Artificial boundary conditions for Stokes and Navier-Stokes systems in layer-like domains (Q2455312)

The authors deal with the following stationary problem \[ -\nu\Delta_x u+(u\cdot\nabla) u+\nabla_x p= f\quad\text{in }\Omega, \] \[ \nabla_x u= 0\quad\text{in }\Omega,\quad u= 0\quad\text{on }\partial\Omega, \] where \(\Omega\) is a domain with smooth boundary \(\partial\Omega\) coinciding with the layer \(\mathbb{B}_R= \{x\in\mathbb{R}^3\mid|x|< R\}\) of unit thickness outside the ball \(B_*= \{x= (y,z)\mid y= (y_1, y_2)\in\mathbb{R}^2\), \(|z|<{1\over 2}\}\). Here \(u= (u_1, u_2, u_3)\) and \(p\) are the velocity and pressure, respectively; \(\nu> 0\) is the constant viscosity of the fluid.
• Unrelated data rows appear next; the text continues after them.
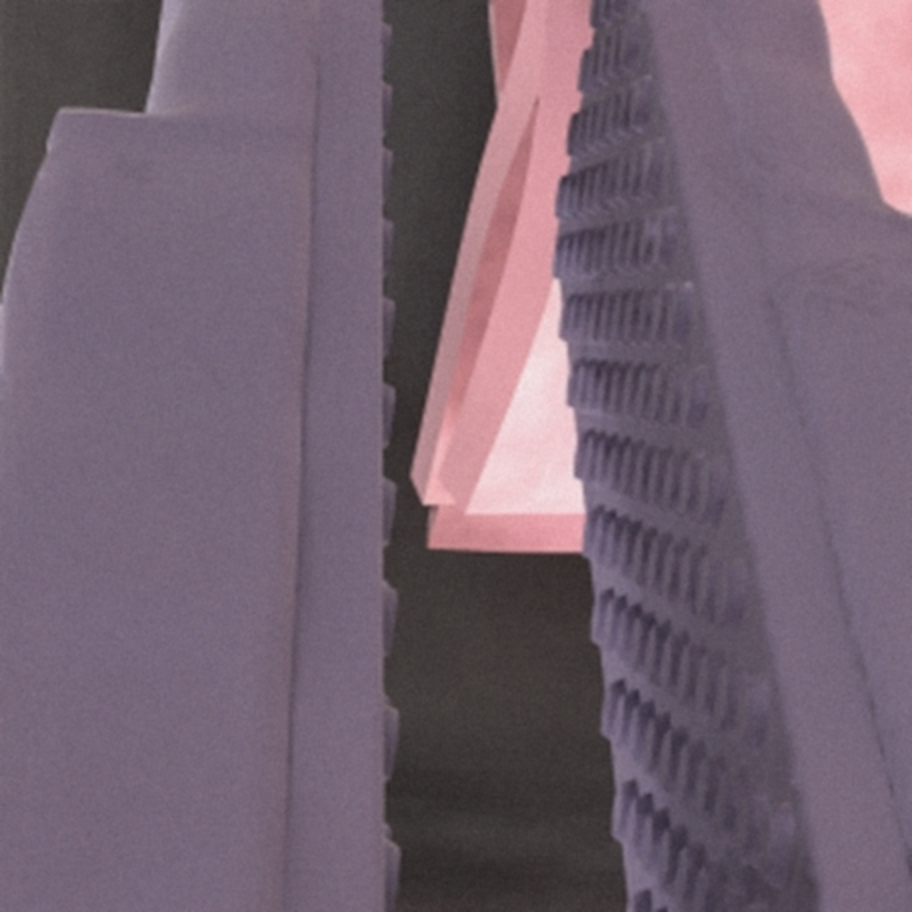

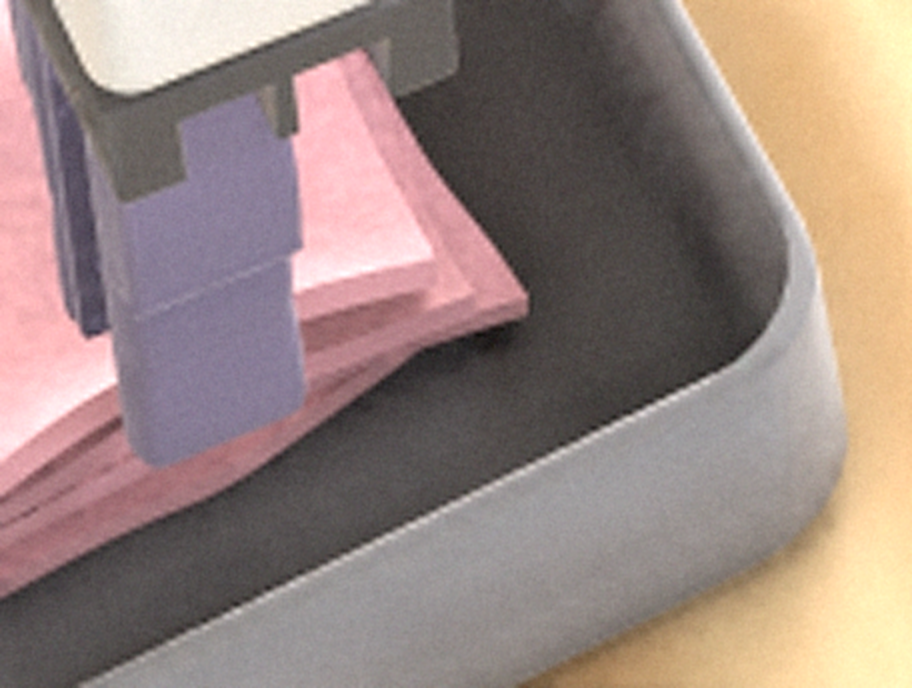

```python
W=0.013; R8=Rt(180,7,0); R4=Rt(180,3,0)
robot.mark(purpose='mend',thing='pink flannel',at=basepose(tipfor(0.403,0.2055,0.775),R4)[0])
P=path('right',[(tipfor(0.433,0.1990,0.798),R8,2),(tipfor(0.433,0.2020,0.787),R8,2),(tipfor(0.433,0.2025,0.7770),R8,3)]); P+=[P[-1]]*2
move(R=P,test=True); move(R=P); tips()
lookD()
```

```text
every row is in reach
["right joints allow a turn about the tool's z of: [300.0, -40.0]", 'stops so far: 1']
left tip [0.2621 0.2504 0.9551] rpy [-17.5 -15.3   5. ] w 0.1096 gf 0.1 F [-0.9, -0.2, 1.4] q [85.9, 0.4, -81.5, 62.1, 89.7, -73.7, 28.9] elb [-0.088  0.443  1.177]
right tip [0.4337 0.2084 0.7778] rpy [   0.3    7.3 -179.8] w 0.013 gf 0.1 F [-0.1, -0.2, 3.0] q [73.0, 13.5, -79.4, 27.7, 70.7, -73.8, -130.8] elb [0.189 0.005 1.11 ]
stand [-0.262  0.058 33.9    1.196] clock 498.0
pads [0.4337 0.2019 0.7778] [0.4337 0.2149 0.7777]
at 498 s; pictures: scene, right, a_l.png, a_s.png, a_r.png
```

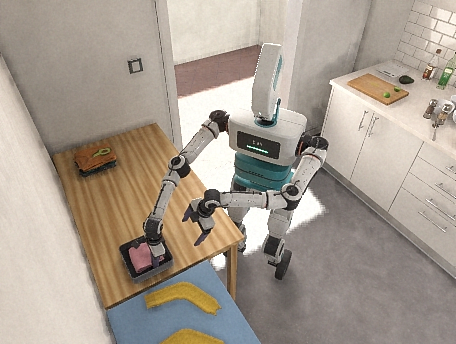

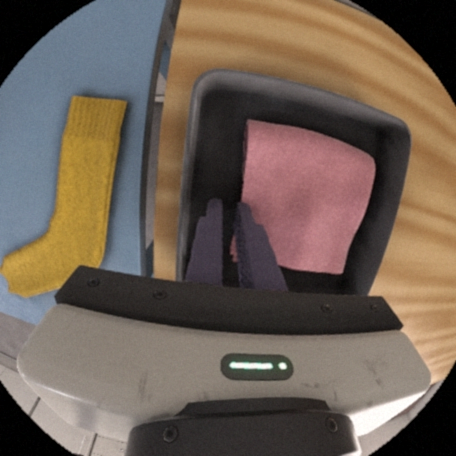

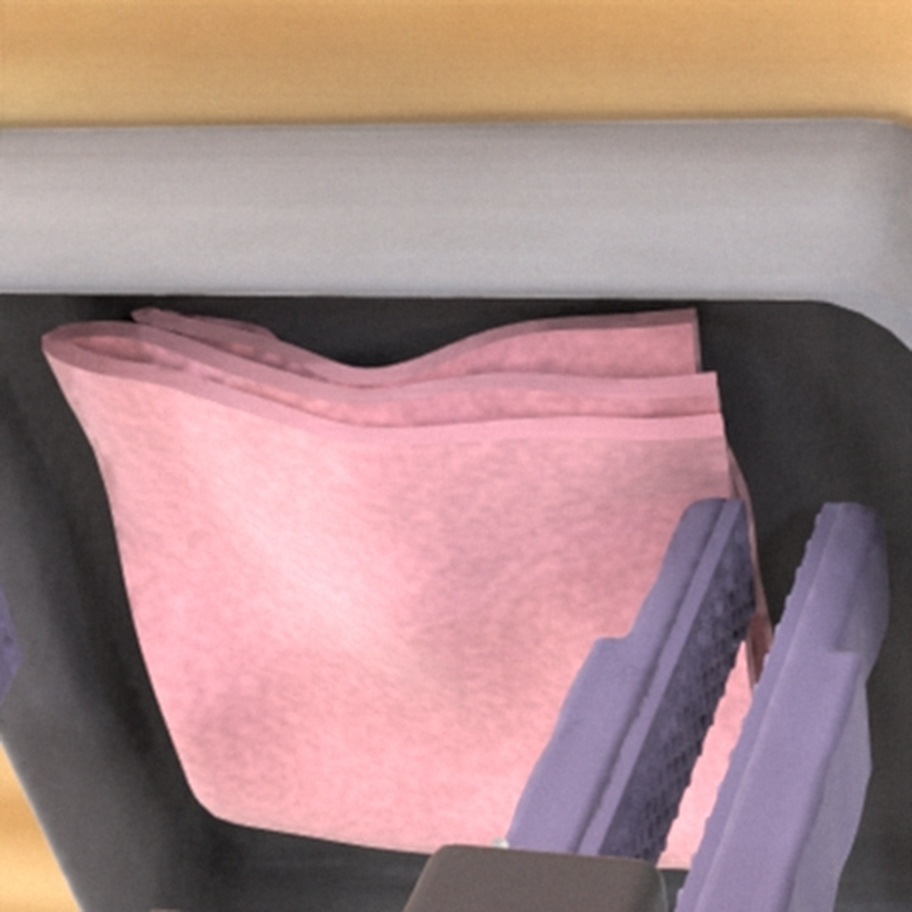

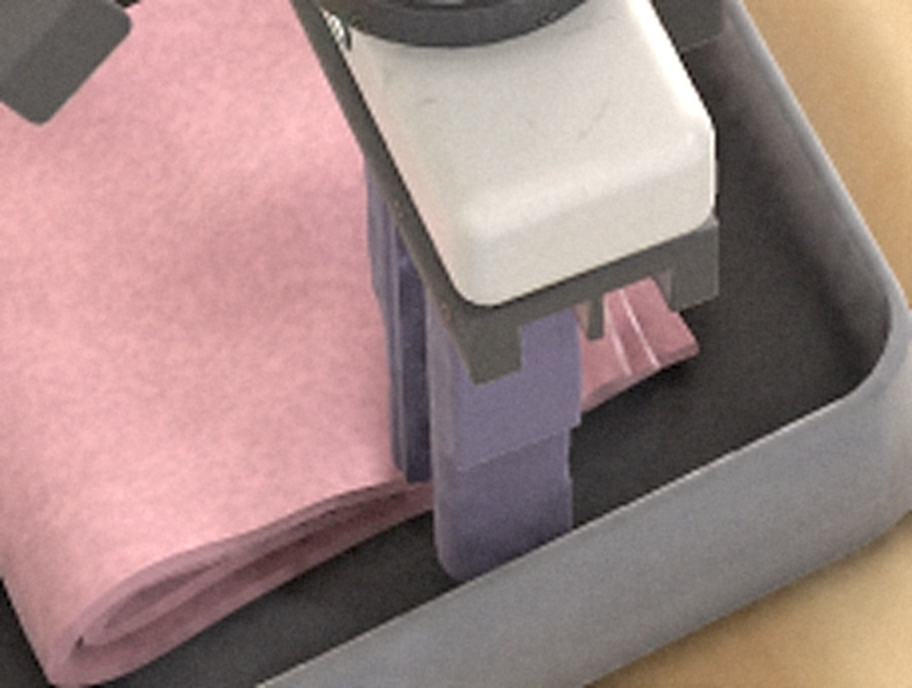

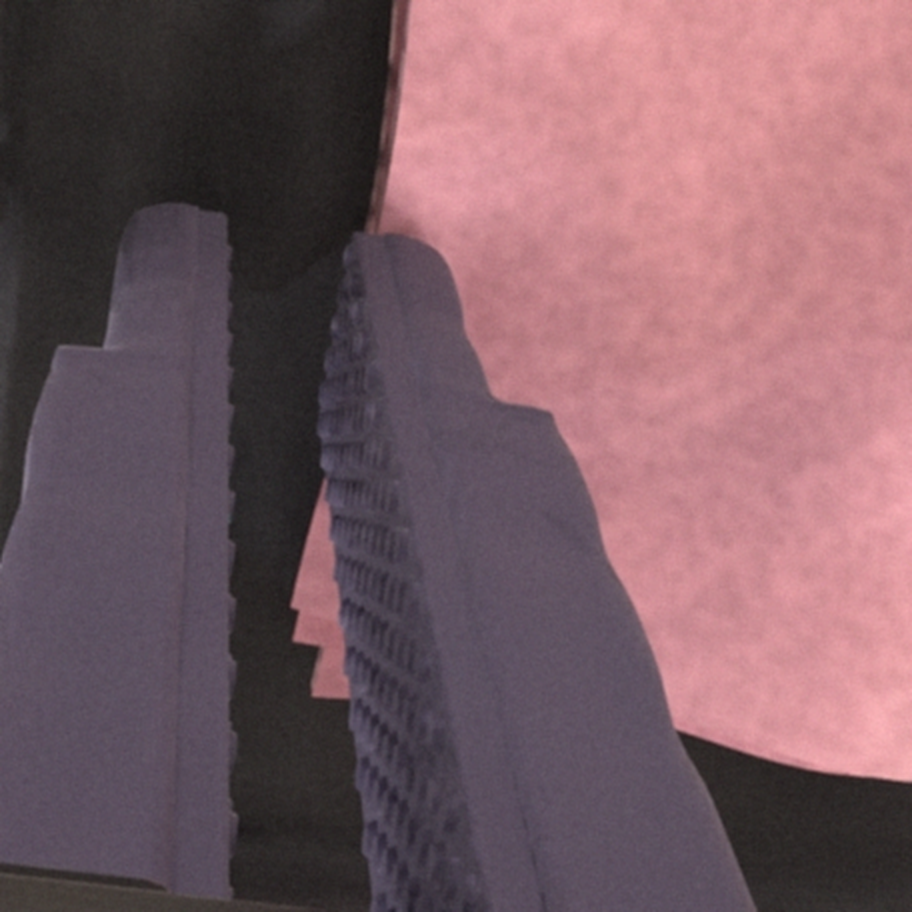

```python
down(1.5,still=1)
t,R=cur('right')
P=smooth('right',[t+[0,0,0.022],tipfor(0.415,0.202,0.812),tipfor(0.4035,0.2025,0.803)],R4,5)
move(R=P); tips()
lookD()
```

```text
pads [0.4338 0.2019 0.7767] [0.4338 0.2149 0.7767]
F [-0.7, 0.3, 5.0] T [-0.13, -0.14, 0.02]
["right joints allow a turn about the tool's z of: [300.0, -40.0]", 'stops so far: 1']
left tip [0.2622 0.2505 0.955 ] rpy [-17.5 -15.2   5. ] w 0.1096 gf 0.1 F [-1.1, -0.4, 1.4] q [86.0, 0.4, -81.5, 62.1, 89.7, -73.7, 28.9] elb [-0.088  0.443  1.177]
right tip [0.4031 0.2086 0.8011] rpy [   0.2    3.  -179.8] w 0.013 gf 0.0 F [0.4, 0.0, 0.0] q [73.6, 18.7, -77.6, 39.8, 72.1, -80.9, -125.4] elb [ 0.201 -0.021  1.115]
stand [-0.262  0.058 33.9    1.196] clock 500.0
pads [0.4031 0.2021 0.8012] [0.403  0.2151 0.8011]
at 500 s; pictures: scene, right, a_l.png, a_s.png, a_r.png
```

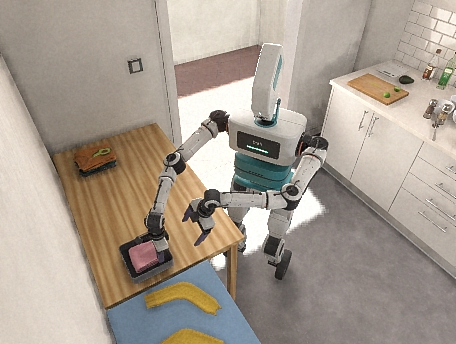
The authors specify mixed-type artificial boundary conditions on the cylindrical cutting surface \(\Gamma_R\), \(T_R= \{x\mid|y|= R\), \(|z|< 1\}\) that ensure a superpower accuracy of approximation for Stokes problem and the error \(O(R^{-3})\) for Navier-Stokes problem.